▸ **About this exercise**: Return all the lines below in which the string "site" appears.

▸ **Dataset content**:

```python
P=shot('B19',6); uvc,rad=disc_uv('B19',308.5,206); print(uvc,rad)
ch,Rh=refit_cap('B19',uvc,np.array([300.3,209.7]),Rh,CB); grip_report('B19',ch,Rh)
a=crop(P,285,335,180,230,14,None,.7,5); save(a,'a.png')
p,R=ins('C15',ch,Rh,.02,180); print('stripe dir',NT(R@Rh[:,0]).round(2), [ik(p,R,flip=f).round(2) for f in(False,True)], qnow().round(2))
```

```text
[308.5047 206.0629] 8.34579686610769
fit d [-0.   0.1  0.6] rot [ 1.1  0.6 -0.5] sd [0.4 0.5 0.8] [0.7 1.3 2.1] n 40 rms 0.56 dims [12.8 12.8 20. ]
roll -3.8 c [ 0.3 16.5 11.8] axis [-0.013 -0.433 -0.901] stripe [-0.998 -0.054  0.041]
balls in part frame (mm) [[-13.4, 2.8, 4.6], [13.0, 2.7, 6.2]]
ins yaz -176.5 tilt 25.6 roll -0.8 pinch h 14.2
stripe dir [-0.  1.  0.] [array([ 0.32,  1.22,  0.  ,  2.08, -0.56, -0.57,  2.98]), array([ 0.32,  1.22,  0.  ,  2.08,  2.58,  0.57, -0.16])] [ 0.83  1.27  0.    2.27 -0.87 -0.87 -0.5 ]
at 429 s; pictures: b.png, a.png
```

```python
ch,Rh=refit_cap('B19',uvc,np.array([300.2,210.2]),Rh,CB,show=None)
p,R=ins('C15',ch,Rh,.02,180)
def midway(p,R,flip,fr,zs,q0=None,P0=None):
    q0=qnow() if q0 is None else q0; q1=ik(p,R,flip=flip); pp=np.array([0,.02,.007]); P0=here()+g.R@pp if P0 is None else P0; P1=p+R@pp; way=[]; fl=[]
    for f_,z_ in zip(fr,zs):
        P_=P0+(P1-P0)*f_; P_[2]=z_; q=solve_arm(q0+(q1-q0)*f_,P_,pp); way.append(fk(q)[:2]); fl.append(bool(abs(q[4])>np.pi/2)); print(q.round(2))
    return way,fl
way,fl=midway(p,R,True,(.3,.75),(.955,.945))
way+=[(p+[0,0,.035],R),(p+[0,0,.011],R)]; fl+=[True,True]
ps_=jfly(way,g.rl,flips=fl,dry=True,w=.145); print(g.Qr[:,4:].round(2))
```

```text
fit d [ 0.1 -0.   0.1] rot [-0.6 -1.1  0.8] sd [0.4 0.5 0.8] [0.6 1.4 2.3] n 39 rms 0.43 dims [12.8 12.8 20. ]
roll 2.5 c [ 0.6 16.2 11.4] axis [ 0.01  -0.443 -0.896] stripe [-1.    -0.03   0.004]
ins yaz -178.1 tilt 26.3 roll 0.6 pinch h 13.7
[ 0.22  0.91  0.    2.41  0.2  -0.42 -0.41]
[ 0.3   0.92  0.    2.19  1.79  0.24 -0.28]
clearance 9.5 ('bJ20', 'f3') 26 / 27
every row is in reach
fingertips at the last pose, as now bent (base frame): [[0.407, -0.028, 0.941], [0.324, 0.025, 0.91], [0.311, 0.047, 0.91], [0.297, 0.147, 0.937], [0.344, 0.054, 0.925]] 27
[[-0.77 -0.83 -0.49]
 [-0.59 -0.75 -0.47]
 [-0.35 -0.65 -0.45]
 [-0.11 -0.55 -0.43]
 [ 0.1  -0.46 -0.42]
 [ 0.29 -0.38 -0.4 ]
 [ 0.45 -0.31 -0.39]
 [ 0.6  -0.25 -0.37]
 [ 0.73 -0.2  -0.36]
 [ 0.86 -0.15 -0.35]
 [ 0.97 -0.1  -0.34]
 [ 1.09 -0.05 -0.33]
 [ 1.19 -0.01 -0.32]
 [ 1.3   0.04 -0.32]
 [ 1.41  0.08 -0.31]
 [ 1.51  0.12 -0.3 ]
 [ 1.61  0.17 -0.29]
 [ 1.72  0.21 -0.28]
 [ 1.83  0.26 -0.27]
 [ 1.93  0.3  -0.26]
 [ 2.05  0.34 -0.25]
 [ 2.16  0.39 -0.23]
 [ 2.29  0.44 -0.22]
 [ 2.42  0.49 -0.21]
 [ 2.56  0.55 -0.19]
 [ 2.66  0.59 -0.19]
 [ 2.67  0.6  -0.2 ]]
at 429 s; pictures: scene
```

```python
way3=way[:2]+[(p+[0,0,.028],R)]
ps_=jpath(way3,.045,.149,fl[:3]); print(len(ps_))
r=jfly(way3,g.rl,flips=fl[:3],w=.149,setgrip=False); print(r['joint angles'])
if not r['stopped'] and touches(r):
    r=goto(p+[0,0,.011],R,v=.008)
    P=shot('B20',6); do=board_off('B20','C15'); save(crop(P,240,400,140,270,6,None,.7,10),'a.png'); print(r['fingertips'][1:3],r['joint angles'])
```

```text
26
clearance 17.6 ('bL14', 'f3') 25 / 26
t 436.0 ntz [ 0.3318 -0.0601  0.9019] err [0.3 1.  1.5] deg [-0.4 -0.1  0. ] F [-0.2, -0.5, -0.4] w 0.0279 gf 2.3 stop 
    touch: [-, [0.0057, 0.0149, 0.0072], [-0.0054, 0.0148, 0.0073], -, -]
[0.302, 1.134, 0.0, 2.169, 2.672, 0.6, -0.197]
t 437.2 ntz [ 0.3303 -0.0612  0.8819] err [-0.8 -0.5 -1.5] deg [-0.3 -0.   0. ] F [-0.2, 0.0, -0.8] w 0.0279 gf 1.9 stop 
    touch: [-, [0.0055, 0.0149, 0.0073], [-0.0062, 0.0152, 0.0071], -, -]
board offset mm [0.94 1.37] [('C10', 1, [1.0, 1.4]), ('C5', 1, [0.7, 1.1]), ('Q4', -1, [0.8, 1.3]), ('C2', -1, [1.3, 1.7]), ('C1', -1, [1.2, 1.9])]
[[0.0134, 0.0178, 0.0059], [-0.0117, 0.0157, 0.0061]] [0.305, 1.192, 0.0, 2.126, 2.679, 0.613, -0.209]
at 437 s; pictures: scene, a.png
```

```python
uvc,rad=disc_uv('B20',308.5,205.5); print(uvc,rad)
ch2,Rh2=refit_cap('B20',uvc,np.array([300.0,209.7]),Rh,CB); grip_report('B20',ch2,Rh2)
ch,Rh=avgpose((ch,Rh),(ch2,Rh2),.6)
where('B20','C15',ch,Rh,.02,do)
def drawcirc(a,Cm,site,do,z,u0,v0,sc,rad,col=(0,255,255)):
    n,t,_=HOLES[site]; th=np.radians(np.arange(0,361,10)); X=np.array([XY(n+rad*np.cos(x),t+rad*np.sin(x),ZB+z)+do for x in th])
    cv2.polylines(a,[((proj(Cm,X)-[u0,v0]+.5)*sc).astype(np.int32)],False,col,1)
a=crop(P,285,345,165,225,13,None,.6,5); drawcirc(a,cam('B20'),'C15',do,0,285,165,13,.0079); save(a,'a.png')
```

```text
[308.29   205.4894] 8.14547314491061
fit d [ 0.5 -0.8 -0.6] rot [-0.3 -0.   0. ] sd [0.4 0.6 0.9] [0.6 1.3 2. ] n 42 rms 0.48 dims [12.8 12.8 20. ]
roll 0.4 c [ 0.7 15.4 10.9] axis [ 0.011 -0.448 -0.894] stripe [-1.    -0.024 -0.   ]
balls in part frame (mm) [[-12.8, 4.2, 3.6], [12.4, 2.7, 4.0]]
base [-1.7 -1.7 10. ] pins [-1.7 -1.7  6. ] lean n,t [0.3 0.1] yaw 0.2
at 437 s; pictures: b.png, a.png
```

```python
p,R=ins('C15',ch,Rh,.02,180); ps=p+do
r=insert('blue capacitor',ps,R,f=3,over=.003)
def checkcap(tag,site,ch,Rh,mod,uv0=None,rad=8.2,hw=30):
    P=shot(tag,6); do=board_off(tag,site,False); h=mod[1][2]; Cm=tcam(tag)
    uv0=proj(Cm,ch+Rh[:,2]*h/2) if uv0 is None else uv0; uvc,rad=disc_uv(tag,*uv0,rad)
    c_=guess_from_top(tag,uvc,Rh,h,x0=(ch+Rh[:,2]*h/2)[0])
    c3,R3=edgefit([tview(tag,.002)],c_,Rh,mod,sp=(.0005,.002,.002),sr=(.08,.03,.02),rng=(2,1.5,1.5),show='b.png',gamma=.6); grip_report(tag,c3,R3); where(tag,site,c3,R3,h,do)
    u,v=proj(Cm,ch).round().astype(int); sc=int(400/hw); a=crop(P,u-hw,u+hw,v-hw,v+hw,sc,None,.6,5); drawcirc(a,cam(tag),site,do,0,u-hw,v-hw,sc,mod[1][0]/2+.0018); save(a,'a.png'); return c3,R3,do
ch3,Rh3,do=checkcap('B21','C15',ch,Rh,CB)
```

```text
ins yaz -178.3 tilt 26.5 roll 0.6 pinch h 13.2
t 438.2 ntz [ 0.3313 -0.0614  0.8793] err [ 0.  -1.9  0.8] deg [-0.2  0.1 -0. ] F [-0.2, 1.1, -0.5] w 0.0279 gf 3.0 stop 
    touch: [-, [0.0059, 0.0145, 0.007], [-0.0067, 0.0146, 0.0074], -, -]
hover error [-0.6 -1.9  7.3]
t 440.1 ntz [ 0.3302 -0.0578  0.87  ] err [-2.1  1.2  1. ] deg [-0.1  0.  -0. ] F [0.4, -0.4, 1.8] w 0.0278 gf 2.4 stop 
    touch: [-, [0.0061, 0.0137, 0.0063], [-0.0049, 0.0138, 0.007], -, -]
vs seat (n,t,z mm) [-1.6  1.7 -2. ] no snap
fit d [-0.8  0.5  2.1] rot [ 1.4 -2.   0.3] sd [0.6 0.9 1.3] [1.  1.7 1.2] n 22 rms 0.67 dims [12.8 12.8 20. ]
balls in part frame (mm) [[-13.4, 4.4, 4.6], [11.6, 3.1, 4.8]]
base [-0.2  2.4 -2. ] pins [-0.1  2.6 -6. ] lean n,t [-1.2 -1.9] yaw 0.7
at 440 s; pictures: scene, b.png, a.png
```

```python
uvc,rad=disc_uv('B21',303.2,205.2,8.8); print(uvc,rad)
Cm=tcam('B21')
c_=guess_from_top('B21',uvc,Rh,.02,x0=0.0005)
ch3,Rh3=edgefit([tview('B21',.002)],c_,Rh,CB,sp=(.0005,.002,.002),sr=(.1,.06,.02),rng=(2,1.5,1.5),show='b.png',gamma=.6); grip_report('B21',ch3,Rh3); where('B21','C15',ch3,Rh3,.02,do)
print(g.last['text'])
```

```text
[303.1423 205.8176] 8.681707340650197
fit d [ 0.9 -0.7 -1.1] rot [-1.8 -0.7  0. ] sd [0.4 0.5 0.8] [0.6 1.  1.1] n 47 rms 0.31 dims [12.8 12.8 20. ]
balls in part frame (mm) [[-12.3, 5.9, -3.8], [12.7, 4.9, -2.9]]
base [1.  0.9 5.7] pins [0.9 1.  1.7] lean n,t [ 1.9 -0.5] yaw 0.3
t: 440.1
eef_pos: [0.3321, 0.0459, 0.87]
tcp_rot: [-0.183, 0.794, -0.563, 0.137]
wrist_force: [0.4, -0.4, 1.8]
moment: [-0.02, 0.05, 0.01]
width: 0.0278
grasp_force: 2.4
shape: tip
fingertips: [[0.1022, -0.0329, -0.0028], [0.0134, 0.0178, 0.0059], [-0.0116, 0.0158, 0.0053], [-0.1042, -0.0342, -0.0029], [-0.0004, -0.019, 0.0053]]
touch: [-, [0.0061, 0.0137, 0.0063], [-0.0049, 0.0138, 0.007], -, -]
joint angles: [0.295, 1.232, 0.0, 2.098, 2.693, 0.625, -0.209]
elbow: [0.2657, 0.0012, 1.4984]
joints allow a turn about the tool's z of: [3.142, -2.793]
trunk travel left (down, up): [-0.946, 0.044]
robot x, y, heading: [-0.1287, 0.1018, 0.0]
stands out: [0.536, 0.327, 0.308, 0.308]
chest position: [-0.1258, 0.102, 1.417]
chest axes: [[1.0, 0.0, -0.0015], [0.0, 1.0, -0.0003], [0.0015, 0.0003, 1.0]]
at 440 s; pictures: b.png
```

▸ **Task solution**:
def drawcirc(a,Cm,site,do,z,u0,v0,sc,rad,col=(0,255,255)):
    n,t,_=HOLES[site]; th=np.radians(np.arange(0,361,10)); X=np.array([XY(n+rad*np.cos(x),t+rad*np.sin(x),ZB+z)+do for x in th])
def checkcap(tag,site,ch,Rh,mod,uv0=None,rad=8.2,hw=30):
    P=shot(tag,6); do=board_off(tag,site,False); h=mod[1][2]; Cm=tcam(tag)
    c3,R3=edgefit([tview(tag,.002)],c_,Rh,mod,sp=(.0005,.002,.002),sr=(.08,.03,.02),rng=(2,1.5,1.5),show='b.png',gamma=.6); grip_report(tag,c3,R3); where(tag,site,c3,R3,h,do)
    u,v=proj(Cm,ch).round().astype(int); sc=int(400/hw); a=crop(P,u-hw,u+hw,v-hw,v+hw,sc,None,.6,5); drawcirc(a,cam(tag),site,do,0,u-hw,v-hw,sc,mod[1][0]/2+.0018); save(a,'a.png'); return c3,R3,do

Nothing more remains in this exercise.